Теперь у него намечались свободные два-три дня, пока грунт отвердеет, чтоб можно было наносить второй, а потом и третий слои. Но терять эти дни понапрасну Василий Николаевич не хотел да и не мог. Он тут же достал набросок, который сделал впопыхах, когда картина только явилась ему в воображении, и начал работать над ним, переносить на картон. К прежнему своему замыслу он добавил лишь березу на заднем плане. Последняя береза последнего дня России! Это поистине русское и очень любимое Василием Николаевичем дерево многие художники и поэты, должно быть, от частого обращения к его образу, затаскали и почти опошлили. Всюду она получалась какой-то слащавой, сусальной и от этого униженной, потерявшей свою подлинную красоту и гордость. Береза, группа берез удалась, пожалуй, лишь одному Саврасову на картине «Грачи прилетели». Они там по-настоящему русские, все в ожидании весны, пробуждения жизни, но вместе с тем и печальные, как бы понимающие, что жизнь эта недолговечна. Перед Василием Николаевичем стояла задача еще более трудная – написать последнюю березу последнего дня России.

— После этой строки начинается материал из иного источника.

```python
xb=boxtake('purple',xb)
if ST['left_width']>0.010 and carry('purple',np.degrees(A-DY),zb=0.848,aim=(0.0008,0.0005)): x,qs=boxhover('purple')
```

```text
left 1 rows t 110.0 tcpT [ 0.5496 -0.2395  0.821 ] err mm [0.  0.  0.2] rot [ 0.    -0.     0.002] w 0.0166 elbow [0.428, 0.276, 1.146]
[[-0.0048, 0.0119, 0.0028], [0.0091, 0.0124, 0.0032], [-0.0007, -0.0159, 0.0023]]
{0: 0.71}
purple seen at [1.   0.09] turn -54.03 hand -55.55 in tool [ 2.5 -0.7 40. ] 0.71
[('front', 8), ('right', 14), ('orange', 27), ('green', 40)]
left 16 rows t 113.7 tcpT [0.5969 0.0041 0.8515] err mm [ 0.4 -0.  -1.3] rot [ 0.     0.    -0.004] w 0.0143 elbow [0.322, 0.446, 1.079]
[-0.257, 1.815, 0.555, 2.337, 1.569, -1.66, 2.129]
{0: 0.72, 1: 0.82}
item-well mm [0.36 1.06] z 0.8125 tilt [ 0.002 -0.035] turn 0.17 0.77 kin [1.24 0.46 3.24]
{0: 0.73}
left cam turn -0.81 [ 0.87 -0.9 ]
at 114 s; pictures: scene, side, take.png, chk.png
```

Он бился над этим образом гораздо дольше, чем рассчитывал первоначально. В поисках натуры Василий Николаевич ходил по городским скверам и паркам, несколько раз ездил в лес и забирался там в такую глушь, что порой самому становилось страшно. Но его постоянно преследовали неудачи, доводившие порой до полного отчаяния: нужной березы, нужного ее образа, который окончательно сложился и окреп в воображении Василия Николаевича, никак не попадалось, писать же лишь по представлениям он не любил. Ему всегда необходимо было непосредственное соприкосновение с натурой, с живой природой, иначе все получалось мертвым и вымученным.

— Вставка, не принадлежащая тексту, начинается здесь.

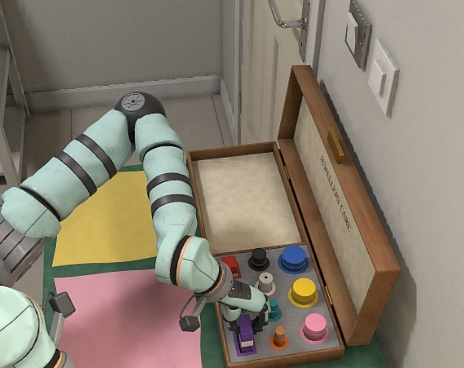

В конце концов Василий Николаевич, может быть, и вообще отказался бы от заднего плана на картине, где стоит одинокая береза. Но так вот легко отступать от своих изначальных замыслов только потому, что воплощение их не дается, он не привык, старался дойти до истинной сути своих неудач. Дошел он и на этот раз и немало удивился, сколь они были просты и незамысловаты. Оказалось, что поначалу Василий Николаевич не очень четко для себя уяснил, когда, в какое время года явится этот последний день России. А ведь чего здесь было думать и размышлять, чего сомневаться: раз Россия, раз последний ее день, то, значит, зима, самая ее середина, трескучие крещенские морозы. У Сурикова почти на всех картинах тоже зима, глубокие, непроходимые снега, забивающие и останавливающие человеческое дыхание морозы (на той же «Боярыне Морозовой»!), Россия иной и быть не может, она вся в снегах, метелях и вьюгах.

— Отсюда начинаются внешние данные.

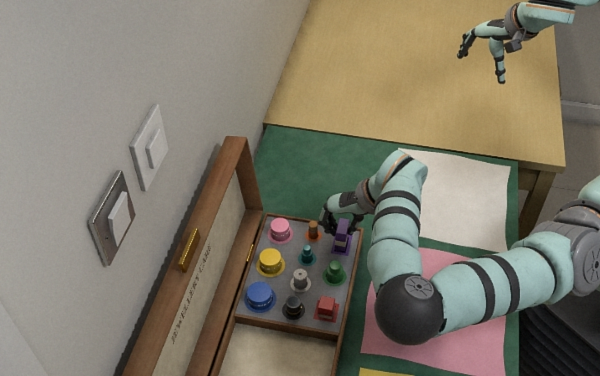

Додумавшись до этой простой, естественной мысли, Василий Николаевич легко нашел нужную ему березу. Она одиноко стояла посреди поля, Бог знает каким образом оторвавшись и от человеческого жилья, и от дальнего, едва виднеющегося на горизонте леса. Береза вошла в пору своего возмужания, расцвета сил и от этого в гибельный день России должна была смотреться на картине особенно трагически. А трагедия всегда возвышает, очищает человеческую душу. Все картины Сурикова, даже «Взятие снежного городка», именно такие, поэтому никого они не оставляют и не могут оставить равнодушными.
Василий Николаевич сделал несколько набросков березы и один этюд в масле, который его в общем-то удовлетворил. Теперь оставалось лишь дождаться зимы и приехать в поле где-нибудь в канун Рождества или Крещения, чтоб написать березу уже в зимнем пейзаже, в окружении снегов, заиндевевшую и стынущую на морозе.